After providing a few examples of this, he says, “La Trobe University sociologist John Carroll, agrees, saying the Easter story is powerful in dealing with big questions of life and death regardless of one’s faith. ‘The threat of death, the loss of people close to us; we have to make some sense of that and we find that in the big stories in our culture, and the adult story of Jesus and the Crucifixion is the biggest story of them all.’

“He says the Bible stories about children, especially about the baby Jesus, still have resonance in the non-church community. ‘It’s the adult Jesus story that’s in trouble,’ Professor Carroll says. ‘The story of Good Friday and resurrection is floundering badly. If we lose the tragic Jesus story from the culture, we lose a lot. That symbol of the cross sits on top of Western civilisation.’

“He says the loss of biblical stories from the culture is a direct failing of the Christian churches, who have a responsibility to ‘tell those stories in a way that is engaging today’. Others, such as sociologist David Chalke, say Australians over 30 may retain some knowledge of Bible stories from their primary education, but younger people ‘have been brought up in an actively atheist education system and … don’t know anything about it’.”

It seems there are at least two main culprits here. Yes there is certainly the secularist war against all things Christian. But churches must also shoulder a large portion of the blame. We have been dumbing down our congregations for decades now. We have given them heaps of entertainment, celebrity culture, feel-good therapy, humanist sop, and theologically-empty pep talks.

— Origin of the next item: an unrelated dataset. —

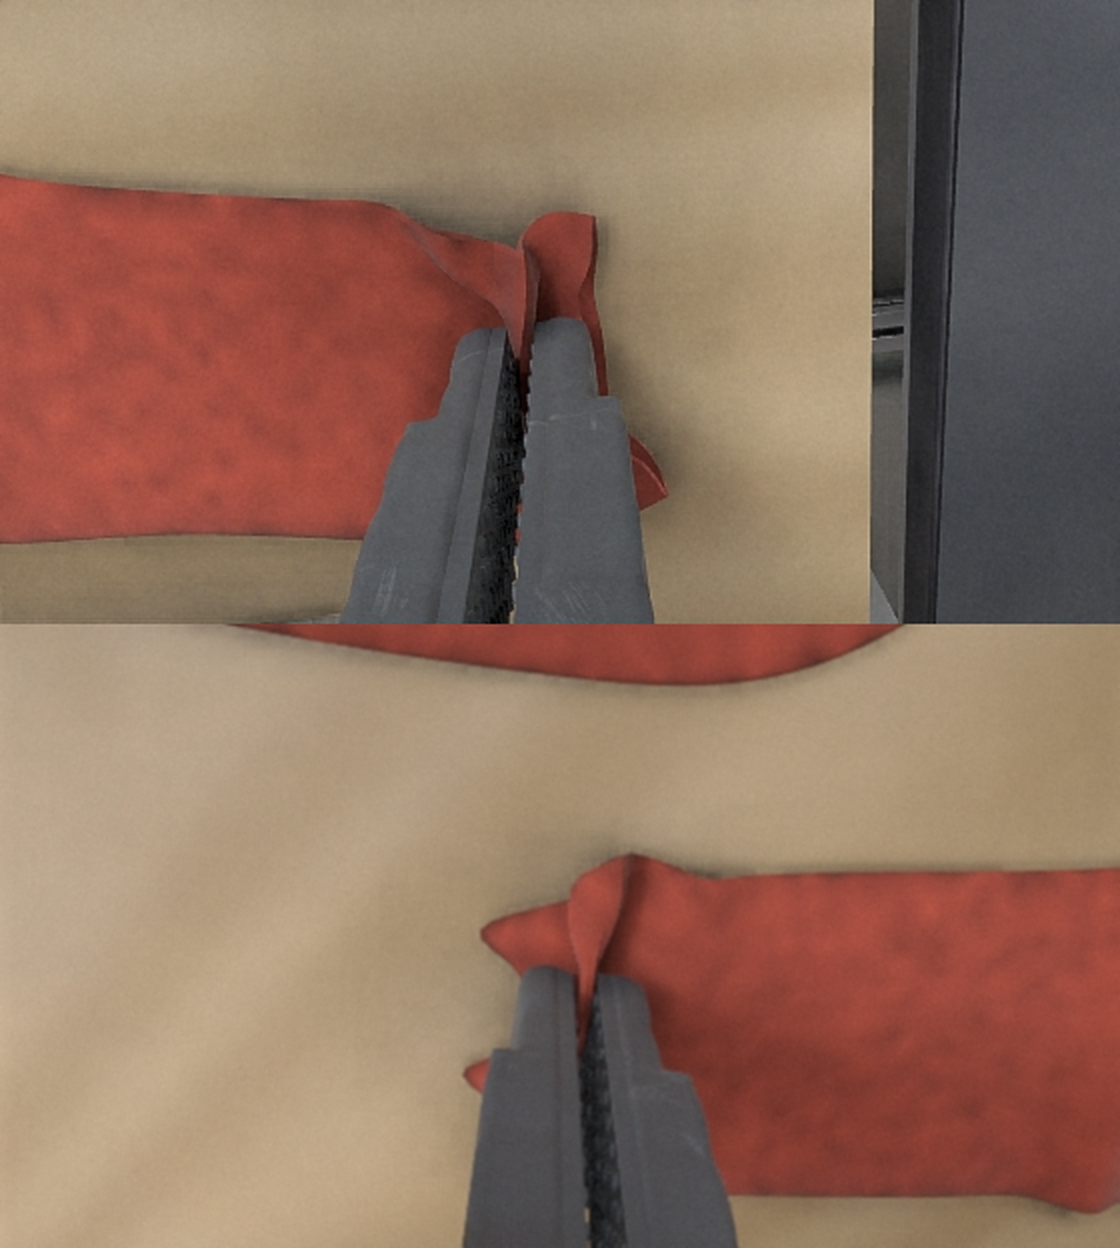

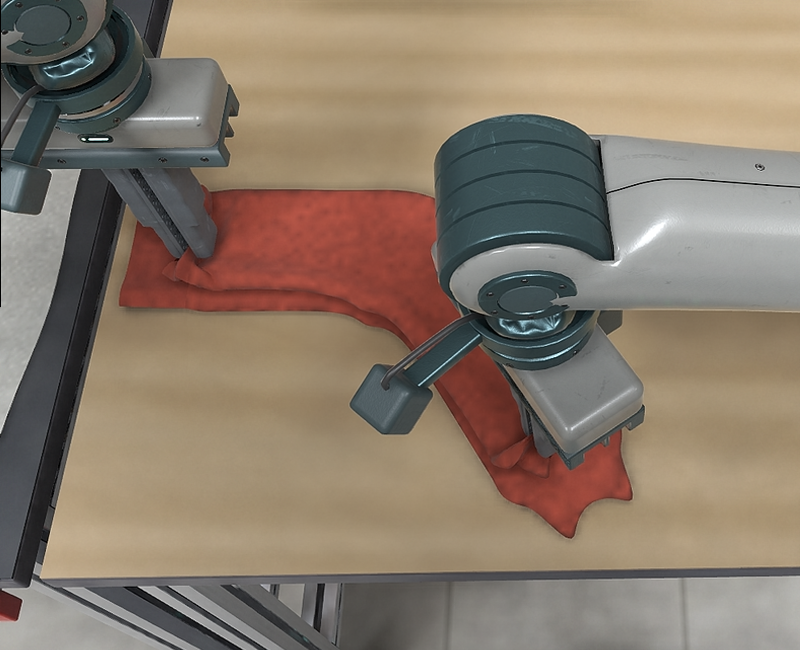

But we have largely abandoned our responsibility to provide solid, Bible-based teaching and exposition of Scripture. Certainly in many of our youth departments, our young people are being entertained to death but are being starved of basic biblical doctrine and theology.

No wonder biblical illiteracy seems to be at an all time high. The church has a lot to do to turn things around. Sure, there are many solid churches where the Word of God is boldly proclaimed, systematically taught, and courageously defended. But I suspect that these may be the exception to the rule.

Biblical illiteracy will not go away soon unless a concentrated effort is made by all Christian churches to make biblical literacy a chief priority. Until this occurs, we will only see more articles in the secular press bemoaning this decline. And the fact that it is non-Christians that are pointing this out is even more disconcerting.